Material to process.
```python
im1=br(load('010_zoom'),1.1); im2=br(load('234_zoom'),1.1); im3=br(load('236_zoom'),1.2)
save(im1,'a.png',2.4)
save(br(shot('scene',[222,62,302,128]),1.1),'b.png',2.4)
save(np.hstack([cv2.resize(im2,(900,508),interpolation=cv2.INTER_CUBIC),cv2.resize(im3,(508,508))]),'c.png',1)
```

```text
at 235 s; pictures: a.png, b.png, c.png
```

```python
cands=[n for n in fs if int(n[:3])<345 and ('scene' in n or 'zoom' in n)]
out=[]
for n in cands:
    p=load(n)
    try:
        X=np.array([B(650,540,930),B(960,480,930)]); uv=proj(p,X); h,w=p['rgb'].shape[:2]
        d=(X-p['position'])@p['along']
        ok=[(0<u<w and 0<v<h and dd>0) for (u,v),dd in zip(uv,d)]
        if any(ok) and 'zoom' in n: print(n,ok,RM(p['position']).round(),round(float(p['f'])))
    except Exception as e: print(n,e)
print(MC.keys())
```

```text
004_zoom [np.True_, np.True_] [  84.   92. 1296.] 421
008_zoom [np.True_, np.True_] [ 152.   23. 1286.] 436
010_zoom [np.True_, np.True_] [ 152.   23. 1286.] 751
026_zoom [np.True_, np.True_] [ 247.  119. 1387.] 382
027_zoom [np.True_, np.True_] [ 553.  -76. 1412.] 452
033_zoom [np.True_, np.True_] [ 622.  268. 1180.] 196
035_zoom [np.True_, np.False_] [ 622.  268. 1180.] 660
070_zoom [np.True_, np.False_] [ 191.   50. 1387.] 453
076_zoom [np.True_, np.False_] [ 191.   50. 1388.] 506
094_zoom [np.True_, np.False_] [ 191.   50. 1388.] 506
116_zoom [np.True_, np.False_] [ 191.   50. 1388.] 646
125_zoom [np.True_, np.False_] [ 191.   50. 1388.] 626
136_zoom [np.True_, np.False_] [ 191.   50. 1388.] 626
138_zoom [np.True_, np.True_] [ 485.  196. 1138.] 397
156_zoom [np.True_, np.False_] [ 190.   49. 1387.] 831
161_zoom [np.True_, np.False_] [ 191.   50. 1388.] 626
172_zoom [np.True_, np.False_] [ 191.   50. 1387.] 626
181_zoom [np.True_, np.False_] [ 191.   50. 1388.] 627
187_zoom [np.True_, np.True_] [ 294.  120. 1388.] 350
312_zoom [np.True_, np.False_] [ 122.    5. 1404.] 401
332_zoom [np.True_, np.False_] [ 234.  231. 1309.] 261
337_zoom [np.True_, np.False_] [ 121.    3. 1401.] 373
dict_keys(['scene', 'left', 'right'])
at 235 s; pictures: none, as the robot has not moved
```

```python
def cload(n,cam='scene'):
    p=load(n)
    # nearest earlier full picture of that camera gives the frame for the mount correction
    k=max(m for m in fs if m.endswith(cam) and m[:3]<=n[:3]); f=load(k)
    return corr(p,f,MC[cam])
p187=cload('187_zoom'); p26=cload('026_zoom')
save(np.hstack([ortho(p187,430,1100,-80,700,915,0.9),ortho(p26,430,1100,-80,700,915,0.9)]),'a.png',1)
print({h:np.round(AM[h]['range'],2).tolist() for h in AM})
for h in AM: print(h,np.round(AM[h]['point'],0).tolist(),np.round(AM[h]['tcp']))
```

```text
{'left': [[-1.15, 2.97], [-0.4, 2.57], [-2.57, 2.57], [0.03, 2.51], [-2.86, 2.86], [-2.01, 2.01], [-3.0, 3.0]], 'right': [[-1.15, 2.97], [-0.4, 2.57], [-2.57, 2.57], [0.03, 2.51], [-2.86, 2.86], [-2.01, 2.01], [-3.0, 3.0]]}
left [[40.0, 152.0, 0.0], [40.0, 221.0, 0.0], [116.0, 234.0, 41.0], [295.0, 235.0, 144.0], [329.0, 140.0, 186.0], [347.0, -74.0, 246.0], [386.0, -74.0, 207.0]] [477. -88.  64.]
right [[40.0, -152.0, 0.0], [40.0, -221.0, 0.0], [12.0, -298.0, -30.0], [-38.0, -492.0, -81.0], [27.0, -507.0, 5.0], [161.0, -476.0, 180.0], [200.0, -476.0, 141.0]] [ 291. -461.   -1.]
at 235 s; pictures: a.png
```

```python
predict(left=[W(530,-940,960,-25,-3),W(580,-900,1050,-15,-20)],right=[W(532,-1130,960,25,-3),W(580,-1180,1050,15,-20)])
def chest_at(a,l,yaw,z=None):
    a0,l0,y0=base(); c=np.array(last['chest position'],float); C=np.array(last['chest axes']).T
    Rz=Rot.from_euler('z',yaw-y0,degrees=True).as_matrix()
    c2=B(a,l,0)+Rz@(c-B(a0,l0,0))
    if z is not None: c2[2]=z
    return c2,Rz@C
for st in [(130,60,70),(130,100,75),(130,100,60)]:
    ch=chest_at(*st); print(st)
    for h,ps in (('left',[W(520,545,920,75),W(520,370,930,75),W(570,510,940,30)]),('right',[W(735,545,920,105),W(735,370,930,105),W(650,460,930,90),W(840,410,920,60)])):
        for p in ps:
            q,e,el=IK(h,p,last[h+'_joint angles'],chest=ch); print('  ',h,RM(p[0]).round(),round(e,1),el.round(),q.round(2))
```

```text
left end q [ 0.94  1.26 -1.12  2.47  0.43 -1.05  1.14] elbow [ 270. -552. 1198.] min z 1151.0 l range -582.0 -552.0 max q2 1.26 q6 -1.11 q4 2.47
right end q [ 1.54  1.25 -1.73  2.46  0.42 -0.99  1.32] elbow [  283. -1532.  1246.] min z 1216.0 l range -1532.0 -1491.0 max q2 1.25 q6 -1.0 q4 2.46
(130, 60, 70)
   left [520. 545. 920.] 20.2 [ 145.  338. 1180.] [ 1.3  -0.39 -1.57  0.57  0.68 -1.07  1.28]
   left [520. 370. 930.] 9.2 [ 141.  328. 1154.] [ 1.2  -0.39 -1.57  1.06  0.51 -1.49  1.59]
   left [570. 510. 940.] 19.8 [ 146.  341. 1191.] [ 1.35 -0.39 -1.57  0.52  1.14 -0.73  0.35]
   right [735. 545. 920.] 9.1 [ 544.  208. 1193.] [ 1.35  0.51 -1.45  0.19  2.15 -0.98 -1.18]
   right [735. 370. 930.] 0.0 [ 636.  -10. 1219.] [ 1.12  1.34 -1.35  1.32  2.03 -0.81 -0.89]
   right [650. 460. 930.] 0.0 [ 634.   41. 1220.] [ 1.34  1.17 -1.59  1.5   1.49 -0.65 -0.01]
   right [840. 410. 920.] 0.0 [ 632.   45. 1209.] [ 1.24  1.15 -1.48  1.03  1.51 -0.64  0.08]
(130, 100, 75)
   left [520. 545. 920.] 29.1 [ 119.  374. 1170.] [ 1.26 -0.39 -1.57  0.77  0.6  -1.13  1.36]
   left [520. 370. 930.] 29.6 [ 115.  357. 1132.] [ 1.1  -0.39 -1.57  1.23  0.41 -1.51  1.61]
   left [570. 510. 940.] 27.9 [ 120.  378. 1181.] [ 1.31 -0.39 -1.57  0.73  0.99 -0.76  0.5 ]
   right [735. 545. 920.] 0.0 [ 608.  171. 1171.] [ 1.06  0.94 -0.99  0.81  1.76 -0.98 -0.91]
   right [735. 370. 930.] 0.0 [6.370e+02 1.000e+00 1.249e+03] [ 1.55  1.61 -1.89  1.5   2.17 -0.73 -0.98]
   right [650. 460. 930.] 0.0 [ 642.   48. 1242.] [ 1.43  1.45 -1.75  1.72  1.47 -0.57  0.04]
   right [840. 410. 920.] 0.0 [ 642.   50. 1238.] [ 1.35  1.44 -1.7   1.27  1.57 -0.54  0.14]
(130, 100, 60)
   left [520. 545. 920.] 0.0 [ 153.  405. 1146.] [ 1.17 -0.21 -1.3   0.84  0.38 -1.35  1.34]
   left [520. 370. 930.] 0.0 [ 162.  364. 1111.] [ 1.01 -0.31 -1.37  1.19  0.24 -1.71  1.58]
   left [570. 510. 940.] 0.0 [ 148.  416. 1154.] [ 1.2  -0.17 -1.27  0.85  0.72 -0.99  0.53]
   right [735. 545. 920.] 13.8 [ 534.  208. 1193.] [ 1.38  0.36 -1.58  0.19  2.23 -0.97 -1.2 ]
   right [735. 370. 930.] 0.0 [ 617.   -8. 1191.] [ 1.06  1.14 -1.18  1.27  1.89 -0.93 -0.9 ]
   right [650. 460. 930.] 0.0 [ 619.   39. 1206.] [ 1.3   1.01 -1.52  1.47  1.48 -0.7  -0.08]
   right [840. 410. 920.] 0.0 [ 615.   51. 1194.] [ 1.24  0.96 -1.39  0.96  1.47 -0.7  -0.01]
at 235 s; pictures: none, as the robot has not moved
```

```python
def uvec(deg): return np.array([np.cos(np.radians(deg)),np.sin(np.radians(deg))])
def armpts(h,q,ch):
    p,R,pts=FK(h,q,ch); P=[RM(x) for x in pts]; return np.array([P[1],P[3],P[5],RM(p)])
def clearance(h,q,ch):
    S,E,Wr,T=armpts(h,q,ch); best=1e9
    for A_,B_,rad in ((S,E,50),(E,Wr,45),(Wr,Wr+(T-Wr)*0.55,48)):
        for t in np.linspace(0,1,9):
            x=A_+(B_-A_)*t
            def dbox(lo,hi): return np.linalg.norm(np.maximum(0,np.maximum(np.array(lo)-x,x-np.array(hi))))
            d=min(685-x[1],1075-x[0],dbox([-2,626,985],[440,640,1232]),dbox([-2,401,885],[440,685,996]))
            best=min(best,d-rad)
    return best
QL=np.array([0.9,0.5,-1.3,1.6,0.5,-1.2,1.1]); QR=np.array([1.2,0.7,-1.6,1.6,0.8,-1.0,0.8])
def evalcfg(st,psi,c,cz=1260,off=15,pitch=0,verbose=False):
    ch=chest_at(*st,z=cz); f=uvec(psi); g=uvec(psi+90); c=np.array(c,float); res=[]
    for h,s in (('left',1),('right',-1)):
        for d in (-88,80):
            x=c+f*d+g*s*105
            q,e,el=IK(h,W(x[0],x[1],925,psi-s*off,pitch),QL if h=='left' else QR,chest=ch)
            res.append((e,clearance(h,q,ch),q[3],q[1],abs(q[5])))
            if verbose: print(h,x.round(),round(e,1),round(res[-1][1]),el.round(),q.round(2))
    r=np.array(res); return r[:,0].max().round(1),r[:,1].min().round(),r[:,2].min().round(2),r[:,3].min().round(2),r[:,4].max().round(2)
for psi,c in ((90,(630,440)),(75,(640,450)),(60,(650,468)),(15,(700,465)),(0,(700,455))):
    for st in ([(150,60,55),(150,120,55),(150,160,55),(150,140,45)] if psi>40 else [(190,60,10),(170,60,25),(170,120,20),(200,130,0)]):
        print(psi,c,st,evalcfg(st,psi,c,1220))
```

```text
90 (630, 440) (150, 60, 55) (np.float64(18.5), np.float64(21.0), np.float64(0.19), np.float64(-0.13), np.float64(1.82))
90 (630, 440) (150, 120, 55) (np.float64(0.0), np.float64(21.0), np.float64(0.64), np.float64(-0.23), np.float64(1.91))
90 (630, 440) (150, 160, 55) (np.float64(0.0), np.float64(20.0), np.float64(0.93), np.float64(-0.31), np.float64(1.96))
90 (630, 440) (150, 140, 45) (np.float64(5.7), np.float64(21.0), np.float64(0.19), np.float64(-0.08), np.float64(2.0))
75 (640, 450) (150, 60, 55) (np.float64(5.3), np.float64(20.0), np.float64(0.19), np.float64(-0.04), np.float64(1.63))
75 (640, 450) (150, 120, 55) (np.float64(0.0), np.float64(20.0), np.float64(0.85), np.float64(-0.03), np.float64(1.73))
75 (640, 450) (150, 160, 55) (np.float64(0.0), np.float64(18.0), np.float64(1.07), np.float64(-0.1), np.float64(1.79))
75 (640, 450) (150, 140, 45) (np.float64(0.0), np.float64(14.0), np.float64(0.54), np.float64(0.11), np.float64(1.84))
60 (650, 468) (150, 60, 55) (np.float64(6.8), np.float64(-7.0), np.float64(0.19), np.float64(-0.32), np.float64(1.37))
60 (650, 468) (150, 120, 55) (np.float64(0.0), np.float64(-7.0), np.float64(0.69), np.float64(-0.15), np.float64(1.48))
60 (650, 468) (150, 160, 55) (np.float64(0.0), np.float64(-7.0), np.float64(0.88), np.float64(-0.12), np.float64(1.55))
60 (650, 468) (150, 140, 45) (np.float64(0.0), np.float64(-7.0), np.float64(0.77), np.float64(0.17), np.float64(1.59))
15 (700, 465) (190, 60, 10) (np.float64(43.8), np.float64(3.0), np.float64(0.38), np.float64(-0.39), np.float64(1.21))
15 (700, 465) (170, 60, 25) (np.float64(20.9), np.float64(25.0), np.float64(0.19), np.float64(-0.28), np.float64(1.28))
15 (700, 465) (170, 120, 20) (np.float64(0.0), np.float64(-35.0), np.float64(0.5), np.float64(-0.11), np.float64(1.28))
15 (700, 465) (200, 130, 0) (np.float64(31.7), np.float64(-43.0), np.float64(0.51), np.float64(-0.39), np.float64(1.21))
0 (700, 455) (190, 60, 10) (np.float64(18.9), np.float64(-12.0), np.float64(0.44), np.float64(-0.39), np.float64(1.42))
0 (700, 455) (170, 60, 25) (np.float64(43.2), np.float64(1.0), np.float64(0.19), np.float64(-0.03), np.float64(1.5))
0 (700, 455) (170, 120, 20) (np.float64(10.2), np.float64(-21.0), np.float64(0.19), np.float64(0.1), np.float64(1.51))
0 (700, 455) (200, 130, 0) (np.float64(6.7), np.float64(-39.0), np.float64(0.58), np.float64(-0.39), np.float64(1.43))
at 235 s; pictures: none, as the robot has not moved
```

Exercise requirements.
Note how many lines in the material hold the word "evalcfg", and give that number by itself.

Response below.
2